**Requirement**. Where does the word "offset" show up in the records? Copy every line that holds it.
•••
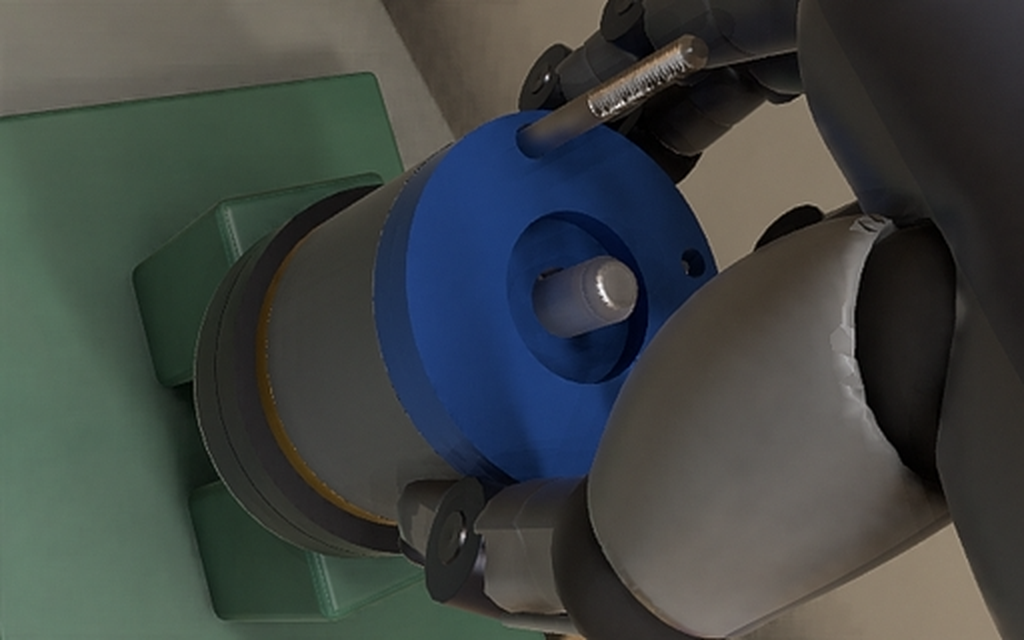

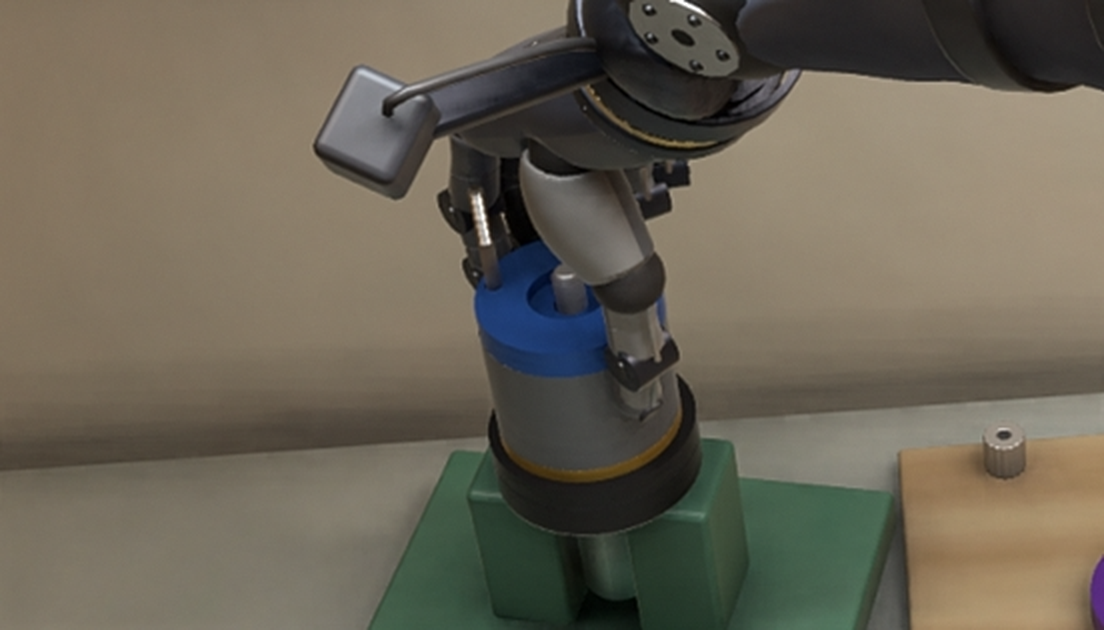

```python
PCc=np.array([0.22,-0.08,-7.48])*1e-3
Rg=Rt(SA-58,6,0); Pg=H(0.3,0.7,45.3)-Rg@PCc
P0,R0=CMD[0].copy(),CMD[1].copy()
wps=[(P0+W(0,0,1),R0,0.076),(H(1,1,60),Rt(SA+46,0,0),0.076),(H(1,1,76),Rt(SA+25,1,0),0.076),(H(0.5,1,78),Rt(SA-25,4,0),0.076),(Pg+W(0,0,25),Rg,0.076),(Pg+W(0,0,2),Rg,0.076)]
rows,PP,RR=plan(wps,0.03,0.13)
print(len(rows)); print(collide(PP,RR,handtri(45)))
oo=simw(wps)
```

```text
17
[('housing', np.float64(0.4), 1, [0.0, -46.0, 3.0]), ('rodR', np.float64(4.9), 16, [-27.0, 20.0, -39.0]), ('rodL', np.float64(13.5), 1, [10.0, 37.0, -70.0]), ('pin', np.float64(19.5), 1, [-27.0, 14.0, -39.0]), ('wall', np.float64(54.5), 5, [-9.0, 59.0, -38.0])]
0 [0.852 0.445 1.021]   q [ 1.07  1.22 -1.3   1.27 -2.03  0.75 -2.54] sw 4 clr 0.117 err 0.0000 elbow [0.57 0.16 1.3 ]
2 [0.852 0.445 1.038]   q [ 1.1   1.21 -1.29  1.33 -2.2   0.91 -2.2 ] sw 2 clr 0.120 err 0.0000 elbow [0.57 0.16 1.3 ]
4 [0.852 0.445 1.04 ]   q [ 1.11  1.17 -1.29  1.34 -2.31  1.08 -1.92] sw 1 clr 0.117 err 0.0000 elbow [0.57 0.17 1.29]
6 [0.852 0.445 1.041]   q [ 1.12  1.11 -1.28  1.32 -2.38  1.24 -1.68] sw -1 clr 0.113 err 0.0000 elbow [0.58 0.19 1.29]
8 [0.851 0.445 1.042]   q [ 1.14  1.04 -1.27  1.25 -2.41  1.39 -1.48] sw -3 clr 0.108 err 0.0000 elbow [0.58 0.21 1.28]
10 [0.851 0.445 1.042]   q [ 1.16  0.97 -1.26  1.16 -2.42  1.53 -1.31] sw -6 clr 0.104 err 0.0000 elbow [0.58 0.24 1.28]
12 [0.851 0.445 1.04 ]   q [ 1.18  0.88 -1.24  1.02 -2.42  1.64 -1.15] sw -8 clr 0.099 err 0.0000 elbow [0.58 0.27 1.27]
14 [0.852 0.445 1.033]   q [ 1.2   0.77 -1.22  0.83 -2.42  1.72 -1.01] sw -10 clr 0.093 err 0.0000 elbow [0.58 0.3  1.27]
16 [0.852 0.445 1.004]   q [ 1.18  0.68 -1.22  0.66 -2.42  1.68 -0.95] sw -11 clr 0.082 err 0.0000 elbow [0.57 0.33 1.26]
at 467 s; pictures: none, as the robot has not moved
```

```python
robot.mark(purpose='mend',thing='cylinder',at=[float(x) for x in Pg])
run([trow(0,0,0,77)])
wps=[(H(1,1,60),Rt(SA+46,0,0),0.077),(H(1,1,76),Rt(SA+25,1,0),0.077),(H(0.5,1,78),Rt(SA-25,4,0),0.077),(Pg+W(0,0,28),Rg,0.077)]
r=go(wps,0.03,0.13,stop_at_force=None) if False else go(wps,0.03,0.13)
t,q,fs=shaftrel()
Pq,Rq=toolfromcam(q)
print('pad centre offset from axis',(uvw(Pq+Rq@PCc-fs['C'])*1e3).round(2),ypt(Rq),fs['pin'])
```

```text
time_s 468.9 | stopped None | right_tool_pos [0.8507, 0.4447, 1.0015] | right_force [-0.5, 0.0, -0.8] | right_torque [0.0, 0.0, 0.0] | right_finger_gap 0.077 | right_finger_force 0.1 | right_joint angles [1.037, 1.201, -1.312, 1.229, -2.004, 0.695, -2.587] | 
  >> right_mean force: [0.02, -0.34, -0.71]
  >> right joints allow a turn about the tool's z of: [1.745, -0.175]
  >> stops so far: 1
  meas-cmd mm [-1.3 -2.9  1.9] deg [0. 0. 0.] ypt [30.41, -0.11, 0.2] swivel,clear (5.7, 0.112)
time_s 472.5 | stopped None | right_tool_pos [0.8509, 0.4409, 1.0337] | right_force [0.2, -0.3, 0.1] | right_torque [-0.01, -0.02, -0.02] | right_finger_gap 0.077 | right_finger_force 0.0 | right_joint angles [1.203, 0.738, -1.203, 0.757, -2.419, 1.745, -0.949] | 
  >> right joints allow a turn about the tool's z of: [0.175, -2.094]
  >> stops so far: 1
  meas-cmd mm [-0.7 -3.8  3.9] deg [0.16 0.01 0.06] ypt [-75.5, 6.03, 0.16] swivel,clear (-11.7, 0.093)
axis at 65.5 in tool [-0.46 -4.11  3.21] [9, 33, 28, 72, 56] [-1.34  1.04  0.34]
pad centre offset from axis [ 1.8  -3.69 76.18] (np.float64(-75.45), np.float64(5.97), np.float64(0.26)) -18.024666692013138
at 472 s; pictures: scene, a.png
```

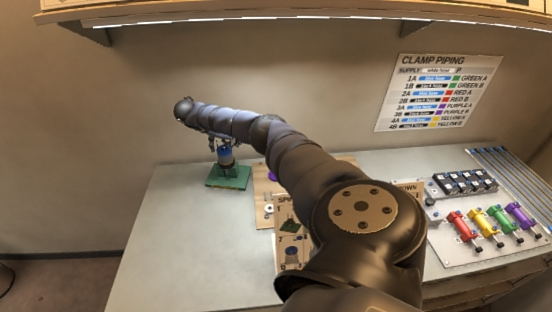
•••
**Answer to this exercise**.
print('pad centre offset from axis',(uvw(Pq+Rq@PCc-fs['C'])*1e3).round(2),ypt(Rq),fs['pin'])
pad centre offset from axis [ 1.8  -3.69 76.18] (np.float64(-75.45), np.float64(5.97), np.float64(0.26)) -18.024666692013138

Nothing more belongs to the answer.